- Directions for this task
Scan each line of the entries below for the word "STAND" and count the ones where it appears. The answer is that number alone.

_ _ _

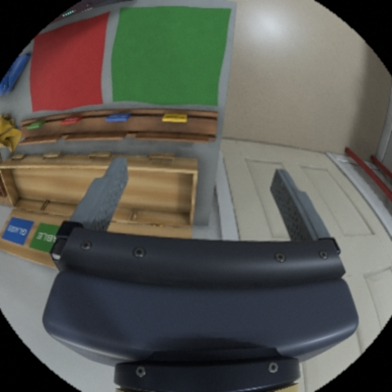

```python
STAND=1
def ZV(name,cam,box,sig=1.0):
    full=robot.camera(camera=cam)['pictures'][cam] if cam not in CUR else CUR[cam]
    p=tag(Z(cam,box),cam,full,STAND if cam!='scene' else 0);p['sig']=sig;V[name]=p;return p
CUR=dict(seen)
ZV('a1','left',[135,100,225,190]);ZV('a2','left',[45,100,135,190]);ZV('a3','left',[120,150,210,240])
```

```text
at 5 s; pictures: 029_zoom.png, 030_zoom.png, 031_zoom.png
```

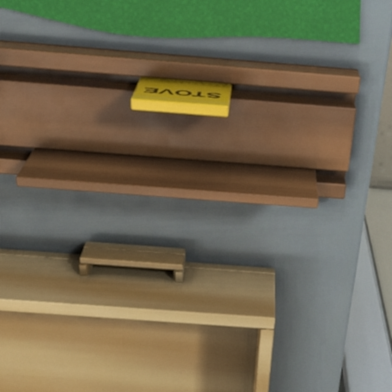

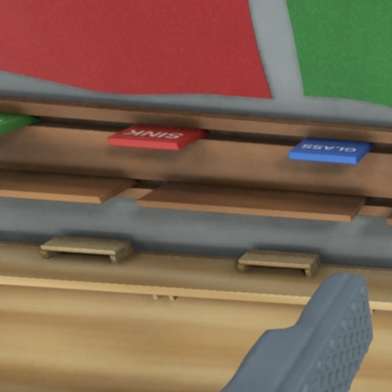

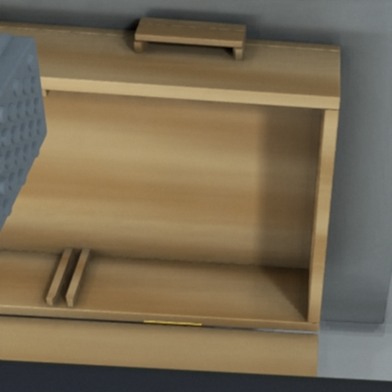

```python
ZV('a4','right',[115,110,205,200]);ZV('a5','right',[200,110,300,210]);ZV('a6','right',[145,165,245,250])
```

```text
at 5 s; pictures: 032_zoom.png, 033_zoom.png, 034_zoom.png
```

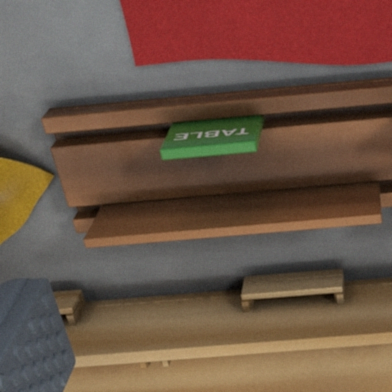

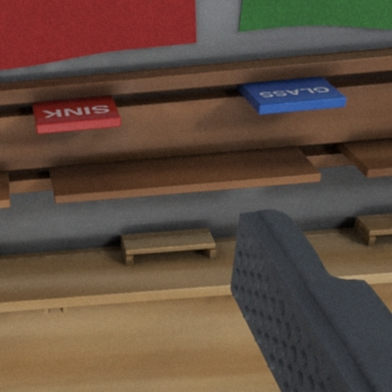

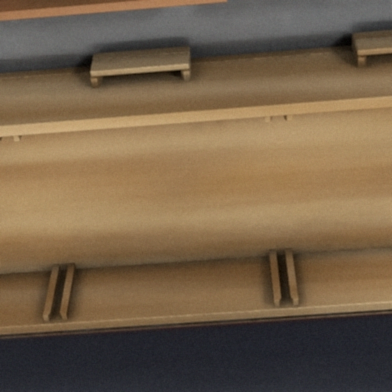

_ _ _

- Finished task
2